Green power market momentum extends to wind power sector; sector rapidly rallies, Tianneng Heavy Industry rises over 10%

(Source: Caixin)

As of the time of publication, the constituent stock TianNeng Heavy Industries rose over 10%, with Hongde Co., Zhengjiang Co., Goldwind Technology, Guangda Special Materials, Taisun Wind Energy, and others also following the upward trend.

On March 16, wind power equipment continued to be active in the morning session. As of the time of publication, the constituent stock TianNeng Heavy Industries (300569.SZ) rose over 10%, with Hongde Co. (301163.SZ), Zhengjiang Co. (603507.SH), Goldwind Technology (002202.SZ), Haili Wind Power (301155.SZ), Guangda Special Materials (688186.SH), Taisun Wind Energy (300129.SZ), and others also gaining.

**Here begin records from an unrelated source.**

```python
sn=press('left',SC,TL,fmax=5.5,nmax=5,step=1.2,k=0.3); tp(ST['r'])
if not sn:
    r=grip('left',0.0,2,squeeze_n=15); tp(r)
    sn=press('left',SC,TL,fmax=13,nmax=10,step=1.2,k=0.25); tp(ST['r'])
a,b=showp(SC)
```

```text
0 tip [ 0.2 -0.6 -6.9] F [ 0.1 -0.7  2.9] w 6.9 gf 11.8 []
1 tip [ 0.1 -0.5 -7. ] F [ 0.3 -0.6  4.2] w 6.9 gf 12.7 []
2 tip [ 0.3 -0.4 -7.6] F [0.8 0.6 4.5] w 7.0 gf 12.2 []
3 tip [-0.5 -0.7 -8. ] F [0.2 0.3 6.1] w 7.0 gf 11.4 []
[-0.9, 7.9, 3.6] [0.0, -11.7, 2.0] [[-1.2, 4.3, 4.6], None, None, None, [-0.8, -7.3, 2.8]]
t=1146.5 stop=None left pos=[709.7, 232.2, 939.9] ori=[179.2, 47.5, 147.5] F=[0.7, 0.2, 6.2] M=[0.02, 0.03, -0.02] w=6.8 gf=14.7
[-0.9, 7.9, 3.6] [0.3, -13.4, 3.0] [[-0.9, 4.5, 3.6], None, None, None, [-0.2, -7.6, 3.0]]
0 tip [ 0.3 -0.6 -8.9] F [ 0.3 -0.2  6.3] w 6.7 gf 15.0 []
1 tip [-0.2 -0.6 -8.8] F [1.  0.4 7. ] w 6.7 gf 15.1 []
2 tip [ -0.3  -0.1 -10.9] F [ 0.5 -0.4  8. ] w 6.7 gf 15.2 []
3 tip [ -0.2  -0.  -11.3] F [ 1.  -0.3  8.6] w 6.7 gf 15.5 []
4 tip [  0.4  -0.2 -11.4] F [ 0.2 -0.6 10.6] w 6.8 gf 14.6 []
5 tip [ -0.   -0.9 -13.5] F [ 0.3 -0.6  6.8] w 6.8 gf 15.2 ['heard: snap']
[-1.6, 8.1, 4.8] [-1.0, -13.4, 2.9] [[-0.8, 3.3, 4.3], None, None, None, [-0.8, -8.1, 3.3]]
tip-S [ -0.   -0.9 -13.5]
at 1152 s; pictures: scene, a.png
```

In terms of news, the UK will remove 33 wind power component import tariffs starting April 1. The tariffs on core parts such as blades and cables will be reduced from 6% and 2% to 0%, aiming to release £22 billion in investment and accelerate offshore wind installations in the North Sea. Additionally, the green energy sector is experiencing a policy + market + capital triple resonance, showing an independent trend amid market volatility and differentiation, becoming one of the core tracks for capital hedging and deployment. This is driven by the long-term logic of energy transition national policies, new demand for energy computation synergy, and the nationwide green electricity trading implementation. The sector’s valuation recovery and growth realization are advancing on dual tracks, though it also faces phased pressures such as absorption, costs, and competition, overall presenting a pattern of “leading companies stable, niche segments flexible, and policy support.”

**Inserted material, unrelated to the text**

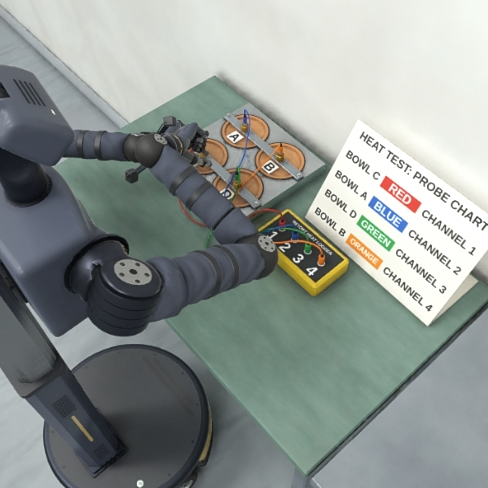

Data shows that in China, from January to February 2026, a total of 81 wind power projects completed equipment bidding, with a total scale of about 12.335 GW (excluding framework bidding). Electric wind power (15.540, 0.26, 1.70%) led with a winning bid of 2,558 MW, accounting for 20.74% market share, especially with a high proportion of 53.39% in offshore wind power. The zero-tariff policy in the UK resonates with the surge in domestic wind power bidding, continuing the trend from general green energy to more segmented wind and offshore wind sectors. The sector’s prosperity is expected to further rise, with targets that have offshore advantages and leading offshore wind companies likely to continue attracting capital.

CITIC Securities pointed out that the green fuel industry is related to national energy security, positioned as an alternative to oil and gas. The sector has shifted from a decarbonization optional to a rigid national strategy, with clear growth potential. The valuation premium logic of “oil replacement + national energy security” will drive a fundamental restructuring of the wind power industry’s development logic. The industry is expected to see a systemic upward shift in valuation centers, a comprehensive switch in valuation systems, and a long-term growth ceiling being fully unlocked, leading to a triple revaluation of value.